In 2025, JM’s geographic strategy has visibly sharpened and consolidated around two core, high-growth industrial regions: the US Gulf Coast and Western Europe. While still maintaining a global presence, the scale and significance of its new projects are concentrated here. In the US, JM secured two massive projects: the 500,000 tonnes/year SunGas biomethanol plant in Louisiana and the 120,000 tonnes/year ETFuels e-methanol plant in Texas. This establishes a dominant position in the heart of North America’s energy and chemical industry. Simultaneously in Europe, the selection of its eMERALD™ technology for Reolum’s 140,000 tonnes/year e-methanol facility in Spain signals a focus on key EU markets with supportive “Just Transition” policies. This geographic concentration indicates that these regions are moving past pilot stages and into large-scale commercial development, allowing JM to build a defensible market share in the world’s most active green fuel hubs.
Technology Maturity: Johnson Matthey’s Journey From R&D to Commercial Scale
From 2021 to 2024, Johnson Matthey was focused on developing and proving the viability of its diverse sustainable methanol portfolio. This period saw the launch of its award-winning SWITCH METHANOL™ technology (2023), designed to minimize CO₂ emissions, and the formalization of its waste-to-methanol offering with MyRechemical. The company’s core e-methanol technology, eMERALD™, gained initial validation through selections for projects in the engineering and planning stages, such as with HIF Global (2023-2024) and Perstorp (2023). The primary activity was technology development, marketing, and securing roles in pre-FID (Final Investment Decision) projects. This demonstrated technical competence and market interest but left the commercial scalability of these technologies still to be proven in operational, large-scale plants.
In 2025, the narrative has shifted decisively from development to commercial deployment and scaling. JM’s technologies are no longer just being selected; they are being integrated into projects moving towards construction and operation. The eMERALD™ process has become the centerpiece, chosen for major commercial-scale plants like Reolum’s La Robla (140,000 t/y) and ETFuels’ Rattlesnake Gap (120,000 t/y). This signifies the technology’s graduation from the drawing board to a bankable, commercial reality. Simultaneously, JM’s biomethanol process was validated at an even larger scale with the SunGas Renewables project (500,000 t/y). The technology’s maturity is further underscored by its integration into broader solutions, such as the methanol-to-jet alliance with Honeywell. This transition from technology launch to anchoring billion-dollar infrastructure projects confirms that JM’s offerings have reached commercial maturity and are now in a phase of market replication and scaling.

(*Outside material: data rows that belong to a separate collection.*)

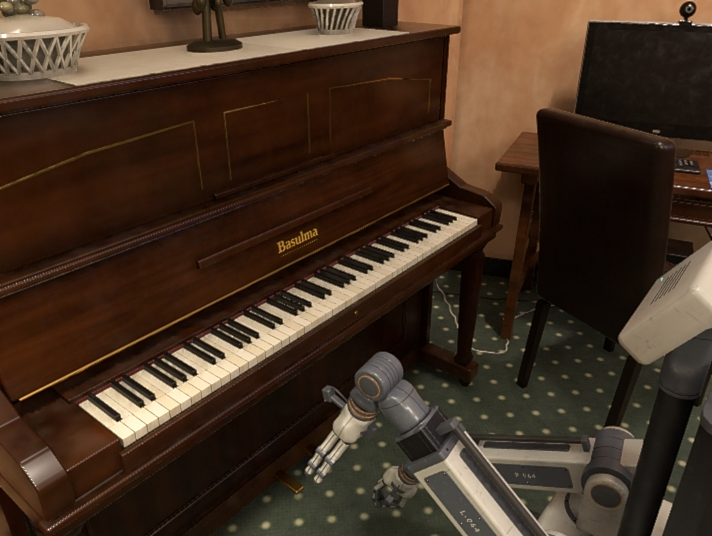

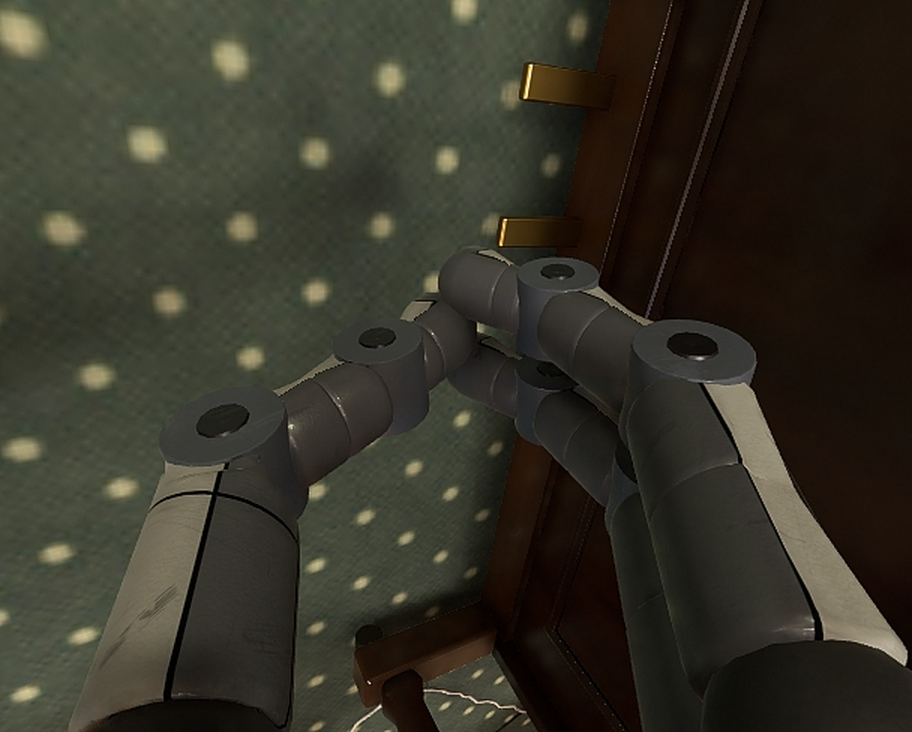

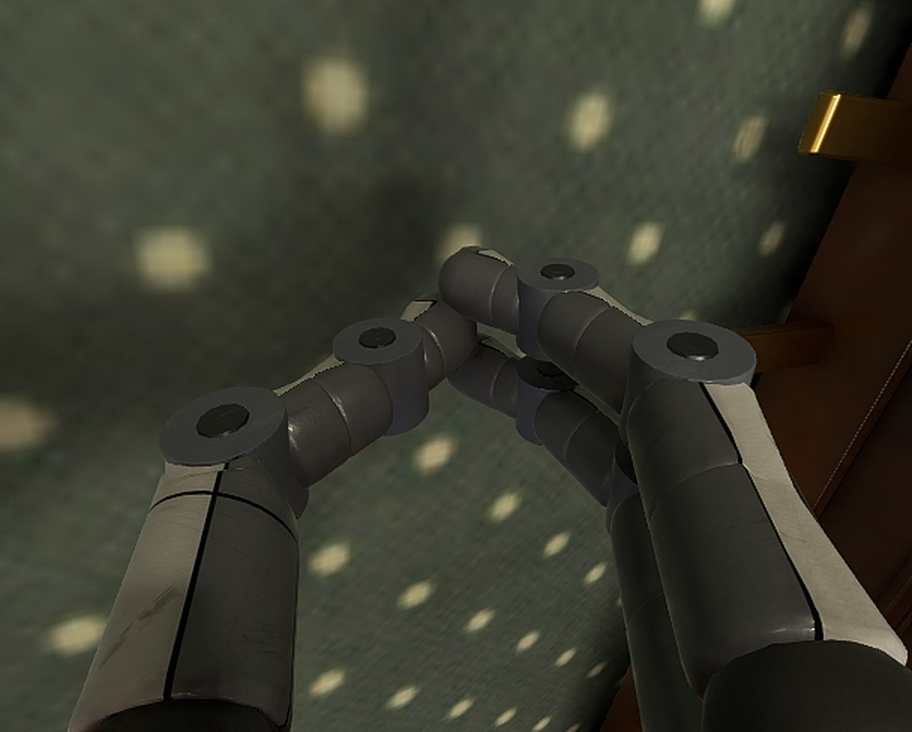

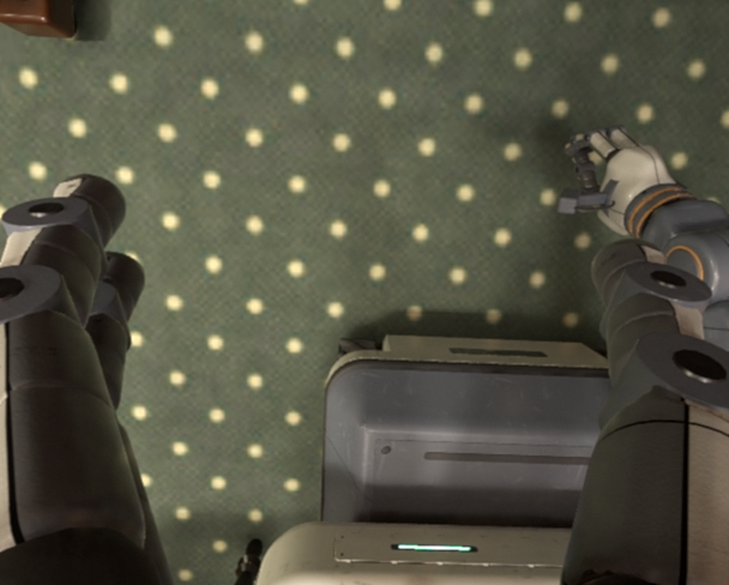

Table: SWOT Analysis of Johnson Matthey’s Green Methanol Strategy
| SWOT Category | 2021 – 2024 | 2025 – Present | What Changed / Resolved / Validated |
|---|---|---|---|
| Strength | Broad portfolio of methanol technologies (e.g., SWITCH METHANOL™) and deep expertise in catalysis, proven through partnerships with CRI and KBR. | A market-validated, focused portfolio led by the eMERALD™ process, now selected for large-scale commercial plants (Reolum, ETFuels), and a capital-light licensing model. | The technology’s commercial viability and scalability were validated by its selection for multiple +100,000 t/y projects, moving beyond pilot-stage endorsements. |
| Weakness | A diversified business model with capital and focus spread across multiple segments, potentially diluting its impact in the high-growth green methanol sector. | Increased dependence on the successful execution and Final Investment Decisions (FIDs) of a concentrated number of large-scale partner projects (e.g., SunGas, Reolum). | The divestment of the Catalyst Technologies business resolved the lack of focus, but in doing so, created a higher-stakes reliance on the green methanol market’s development timeline. |
| Opportunity | Capitalize on the growing demand for low-carbon fuels by licensing technology to early adopters like Perstorp and ABEL Energy. | Capture significant market share in a rapidly expanding green methanol market (projected to hit $4.64B by 2030) using the £1.8B in capital from the Honeywell sale to accelerate growth. | The opportunity shifted from participating in an emerging market to leading it. The capital injection and strategic pivot enable JM to aggressively pursue and secure cornerstone projects. |
| Threat | General competition from established technology licensors in the chemical space and the slow pace of green hydrogen infrastructure development. | Intensified competition from specific rivals like Topsoe and KBR in the green methanol space and the risk of project delays if partners fail to secure offtake agreements or financing. | The threat became more specific and acute. As the market matures, competition is no longer general but direct, and project-specific execution risks (FID, financing) are now the primary hurdles. |
2025 Forward-Looking Analysis: What Johnson Matthey’s Pivot Signals for the Year Ahead
The events of 2025 signal that Johnson Matthey is all-in on a focused, technology-licensing strategy for the green methanol economy. The year ahead will be less about new announcements and more about execution and delivery. The market should watch for three critical signals that will determine the success of this strategic pivot. First, the finalization of the £1.8 billion Catalyst Technologies sale to Honeywell is paramount. The successful closure, expected in early 2026, will formally inject the capital needed to fuel R&D and support its partners, validating the company’s financial transformation. Second, tangible progress on its flagship projects is crucial. Milestones like the start of the FEED study for ETFuels’ Texas plant and a Final Investment Decision (FID) for the $2 billion SunGas Renewables project in Louisiana will be the ultimate proof points of market traction. These events will move JM’s role from a selected partner to a revenue-generating licensor.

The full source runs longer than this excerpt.